Emanuel Kant fue uno de los mayores filósofos de la historia. Hijo de talabarteros, se tuvo que ganar la vida durante más de 20 años dando clases particulares antes de conseguir un cargo en la universidad. ¡Quién pudiera tenerlo como profesor de apoyo escolar! No le gustaba decir que enseñaba “filosofía”, sino “el arte de pensar”. Imaginen ese cartel pegado en la fotocopiadora de la esquina: “Preparo en lógica”, “Vendo regla T”, “Fotocopias de las fotocopias de la unidad 2 de Sociología”, al lado de “Enseño el arte de pensar”. La regla T sale primero, desde ya.
Nunca se alejó de su pueblo, Königsberg, territorio que actualmente queda en Rusia, como muchas otras porciones de tierra que antes no eran de ese país. Hoy muchos alemanes lamentan tener a su genio en suelo ruso, y viceversa: hace poco vandalizaron su estatua y su tumba ante la sola idea de que se le ponga su nombre al aeropuerto de Kaliningrado (denominación actual del poblado). En fin, en su momento fue muy querido, era una especie de Sócrates, pero despojado de la molesta y trabajosa dialéctica de dejar al otro como un tonto. Kant creía en la razón humana, o sea, en que cada uno se puede dar cuenta de que es un imbécil. Solito.
En su lucha para que cada cual fuera gobernado por su propia razón, se propuso como ejemplo. Una autodisciplina heroica. Se inventó a sí mismo como una máquina de pensar y organizar racionalmente cada acción. Era un “preciso”: se levantaba, comía, paseaba y trabajaba a la misma hora. Una rutina tan estricta que los vecinos de Königsberg se guiaban por ella para medir el tiempo. “Kant no llegó todavía al café” era una forma tan precisa de decir la hora como “las tres menos diez”. Una sola vez empezó tarde el día y fue un desastre urbano. El episodio fue lo suficientemente importante como para que E. Cassirer y Karl Vorländer lo incluyeran en sus estudios kantianos. Se dice que lo consumió la lectura de Emilio, de Rousseau, un libro que es el equivalente a The Truman Show de la pedagogía, una utopía vigilada sobre la educación de un niño. Desde ese momento —que no puede ser definido con exactitud por los königsbergueses— confiaron la tarea a un reloj público.
Vaya una escena posible, pero seguramente falsa, en la plaza del Königsberg de comienzos del siglo XIX:
Placero (barriendo, sin apuro): -Ya debe estar por venir el profesor Kant. Pobre, cree que el tiempo depende de él.

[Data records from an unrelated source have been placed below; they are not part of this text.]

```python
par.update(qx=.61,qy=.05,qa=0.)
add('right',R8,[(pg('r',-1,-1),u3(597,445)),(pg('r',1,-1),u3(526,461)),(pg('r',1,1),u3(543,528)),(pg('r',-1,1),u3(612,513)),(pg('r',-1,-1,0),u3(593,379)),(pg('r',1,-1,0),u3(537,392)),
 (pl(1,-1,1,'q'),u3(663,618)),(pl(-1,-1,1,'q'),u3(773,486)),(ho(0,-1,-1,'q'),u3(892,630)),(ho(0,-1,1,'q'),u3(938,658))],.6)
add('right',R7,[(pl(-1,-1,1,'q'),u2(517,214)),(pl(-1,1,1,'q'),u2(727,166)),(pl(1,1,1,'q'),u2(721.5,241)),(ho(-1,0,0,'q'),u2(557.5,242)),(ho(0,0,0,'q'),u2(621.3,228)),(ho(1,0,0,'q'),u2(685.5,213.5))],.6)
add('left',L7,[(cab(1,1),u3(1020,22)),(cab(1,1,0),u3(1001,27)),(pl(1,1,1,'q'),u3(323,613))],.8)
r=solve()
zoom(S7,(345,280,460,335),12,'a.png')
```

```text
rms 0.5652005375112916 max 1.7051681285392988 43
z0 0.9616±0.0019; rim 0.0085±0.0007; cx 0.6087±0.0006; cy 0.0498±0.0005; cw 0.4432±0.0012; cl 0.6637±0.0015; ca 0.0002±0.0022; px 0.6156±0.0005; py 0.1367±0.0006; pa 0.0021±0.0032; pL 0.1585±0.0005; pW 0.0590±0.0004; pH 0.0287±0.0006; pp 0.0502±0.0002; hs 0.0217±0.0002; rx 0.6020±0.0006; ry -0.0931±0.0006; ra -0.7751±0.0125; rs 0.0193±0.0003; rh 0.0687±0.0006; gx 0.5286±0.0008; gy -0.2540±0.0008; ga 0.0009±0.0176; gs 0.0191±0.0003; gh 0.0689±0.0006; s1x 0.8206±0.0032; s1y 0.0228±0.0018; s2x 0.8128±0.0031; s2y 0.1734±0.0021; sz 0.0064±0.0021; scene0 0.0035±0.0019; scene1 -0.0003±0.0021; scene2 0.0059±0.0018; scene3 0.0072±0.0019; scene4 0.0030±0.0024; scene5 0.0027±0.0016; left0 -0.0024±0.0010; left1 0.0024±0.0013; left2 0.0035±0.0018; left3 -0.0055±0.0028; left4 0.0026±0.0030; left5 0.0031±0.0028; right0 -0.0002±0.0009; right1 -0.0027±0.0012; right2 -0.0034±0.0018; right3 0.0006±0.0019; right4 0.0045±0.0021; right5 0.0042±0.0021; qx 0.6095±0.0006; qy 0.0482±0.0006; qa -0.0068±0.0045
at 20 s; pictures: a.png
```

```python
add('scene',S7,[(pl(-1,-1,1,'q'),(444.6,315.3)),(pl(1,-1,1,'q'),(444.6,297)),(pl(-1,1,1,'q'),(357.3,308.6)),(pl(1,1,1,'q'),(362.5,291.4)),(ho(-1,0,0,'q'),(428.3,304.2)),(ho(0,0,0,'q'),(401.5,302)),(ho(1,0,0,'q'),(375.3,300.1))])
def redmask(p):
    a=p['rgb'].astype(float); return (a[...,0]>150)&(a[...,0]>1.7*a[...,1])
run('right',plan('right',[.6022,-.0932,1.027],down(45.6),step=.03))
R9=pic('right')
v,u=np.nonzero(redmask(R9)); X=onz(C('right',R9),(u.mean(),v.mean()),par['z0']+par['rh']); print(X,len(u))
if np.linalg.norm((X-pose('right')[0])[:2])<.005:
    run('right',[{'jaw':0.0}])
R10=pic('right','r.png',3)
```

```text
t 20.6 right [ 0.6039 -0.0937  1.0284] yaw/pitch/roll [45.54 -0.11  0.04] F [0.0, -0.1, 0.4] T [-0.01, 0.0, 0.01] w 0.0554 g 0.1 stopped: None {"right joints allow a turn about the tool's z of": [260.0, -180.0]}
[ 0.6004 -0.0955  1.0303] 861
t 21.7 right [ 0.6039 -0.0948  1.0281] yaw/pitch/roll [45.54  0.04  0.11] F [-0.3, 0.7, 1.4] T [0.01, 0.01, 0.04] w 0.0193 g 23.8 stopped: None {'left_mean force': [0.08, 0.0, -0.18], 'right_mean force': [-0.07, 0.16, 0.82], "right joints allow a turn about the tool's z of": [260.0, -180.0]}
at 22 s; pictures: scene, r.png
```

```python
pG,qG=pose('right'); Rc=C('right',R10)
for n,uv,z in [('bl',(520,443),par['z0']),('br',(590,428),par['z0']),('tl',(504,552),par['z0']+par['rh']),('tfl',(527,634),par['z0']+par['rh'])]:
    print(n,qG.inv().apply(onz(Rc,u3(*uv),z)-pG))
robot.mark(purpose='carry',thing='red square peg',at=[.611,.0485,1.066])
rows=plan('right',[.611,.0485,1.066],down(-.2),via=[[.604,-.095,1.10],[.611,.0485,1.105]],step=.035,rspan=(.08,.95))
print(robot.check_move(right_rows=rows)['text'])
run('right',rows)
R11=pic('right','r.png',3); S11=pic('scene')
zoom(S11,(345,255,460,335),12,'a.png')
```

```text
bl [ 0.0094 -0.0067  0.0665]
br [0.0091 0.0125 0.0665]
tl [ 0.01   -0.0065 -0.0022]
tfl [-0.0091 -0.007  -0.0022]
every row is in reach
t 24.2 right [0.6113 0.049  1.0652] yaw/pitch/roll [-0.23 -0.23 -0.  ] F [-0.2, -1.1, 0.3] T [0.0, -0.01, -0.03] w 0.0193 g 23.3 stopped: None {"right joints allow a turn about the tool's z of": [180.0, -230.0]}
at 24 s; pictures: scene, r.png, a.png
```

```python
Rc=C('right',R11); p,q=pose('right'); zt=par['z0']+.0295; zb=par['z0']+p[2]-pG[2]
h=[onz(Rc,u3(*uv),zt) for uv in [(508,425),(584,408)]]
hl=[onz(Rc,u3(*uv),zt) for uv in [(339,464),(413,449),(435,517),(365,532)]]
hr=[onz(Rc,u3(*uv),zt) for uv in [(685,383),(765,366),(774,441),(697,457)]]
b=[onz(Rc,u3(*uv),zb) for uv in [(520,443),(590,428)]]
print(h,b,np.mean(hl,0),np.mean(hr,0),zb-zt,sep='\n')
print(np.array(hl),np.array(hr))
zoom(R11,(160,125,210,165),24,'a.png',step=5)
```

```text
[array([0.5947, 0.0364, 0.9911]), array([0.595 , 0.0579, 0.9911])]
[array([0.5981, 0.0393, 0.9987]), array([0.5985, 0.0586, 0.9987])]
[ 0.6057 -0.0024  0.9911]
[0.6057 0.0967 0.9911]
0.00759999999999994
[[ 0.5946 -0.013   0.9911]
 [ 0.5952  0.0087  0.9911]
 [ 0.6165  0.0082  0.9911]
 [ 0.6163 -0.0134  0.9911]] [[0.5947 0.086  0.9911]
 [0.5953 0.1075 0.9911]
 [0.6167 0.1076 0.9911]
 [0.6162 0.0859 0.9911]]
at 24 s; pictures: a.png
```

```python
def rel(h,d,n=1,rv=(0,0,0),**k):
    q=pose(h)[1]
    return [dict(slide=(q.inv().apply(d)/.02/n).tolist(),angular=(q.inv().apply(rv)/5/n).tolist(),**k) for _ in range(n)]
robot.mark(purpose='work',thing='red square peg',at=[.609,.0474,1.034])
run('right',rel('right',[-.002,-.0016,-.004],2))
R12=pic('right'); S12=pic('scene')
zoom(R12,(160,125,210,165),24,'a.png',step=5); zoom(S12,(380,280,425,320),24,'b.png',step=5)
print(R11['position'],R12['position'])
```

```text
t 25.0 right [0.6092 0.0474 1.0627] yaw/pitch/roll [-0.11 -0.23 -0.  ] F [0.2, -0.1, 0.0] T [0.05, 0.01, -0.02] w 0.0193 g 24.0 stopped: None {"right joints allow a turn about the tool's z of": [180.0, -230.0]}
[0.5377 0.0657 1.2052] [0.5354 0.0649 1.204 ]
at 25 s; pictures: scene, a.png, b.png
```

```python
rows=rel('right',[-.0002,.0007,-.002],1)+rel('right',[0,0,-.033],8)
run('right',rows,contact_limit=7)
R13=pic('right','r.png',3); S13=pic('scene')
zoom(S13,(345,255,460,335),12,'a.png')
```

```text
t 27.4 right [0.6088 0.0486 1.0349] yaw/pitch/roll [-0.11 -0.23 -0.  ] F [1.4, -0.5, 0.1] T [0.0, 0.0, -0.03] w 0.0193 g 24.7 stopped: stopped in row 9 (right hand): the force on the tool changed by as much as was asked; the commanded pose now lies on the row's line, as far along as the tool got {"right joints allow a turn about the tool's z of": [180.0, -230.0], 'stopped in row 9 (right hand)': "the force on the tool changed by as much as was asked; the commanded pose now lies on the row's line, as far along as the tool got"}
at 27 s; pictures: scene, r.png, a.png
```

[Kant entra desde un costado. Camina lento, exagerado. Pisa un punto exacto frente al reloj. Suenan las doce.]
Placero (meneando la cabeza): - Ya no hace falta tanto esfuerzo, Herr Kant. El reloj hace su trabajo. Usted ya no es imprescindible.
Kant (molesto): -¡El tiempo no está en las manecillas! Es una forma de la sensibilidad, de la subjetividad... está adentro, para que usted entienda.
(señalándose la cabeza)
Placero: -Mire, yo sé que es otoño porque cambian las hojas. Sé que el día avanza porque se alargan las sombras. No necesito pensar el tiempo para sentirlo.
Kant: -Usted reduce el tiempo al movimiento. Eso es viejo. Aristóteles.
Placero: - ¡Y sí! Soy aristotélico como todos los placeros. En este oficio se aprende a observar. Por ejemplo, sé que usted viene caminando más lento cada día. Cuídese, profe. El reloj no lo espera, Herr Kant. Y el mundo tampoco…
Quizás Kant no volvió al día siguiente. Ni al otro. El banco donde solía detenerse unos segundos, justo antes de doblar hacia la calle del reloj, quedó vacío. Quizás el placero lo notó al segundo día, pero no dijo nada. Y el tercero, barrió más despacio. Y al cuarto, entendió.
Una mañana, podría ser, mientras barría las hojas secas que se acumulaban junto al banco, que el placero recordó las palabras del sabio con nostalgia: “El tiempo no está en las agujas…”. Le pareció una tontería, pero no dejó de pensarla. Y por primera vez en muchos años, alzó la vista hacia el reloj, no para ver qué hora era, sino para preguntarse cómo algo tan sofisticado no es nada si nadie lo mira.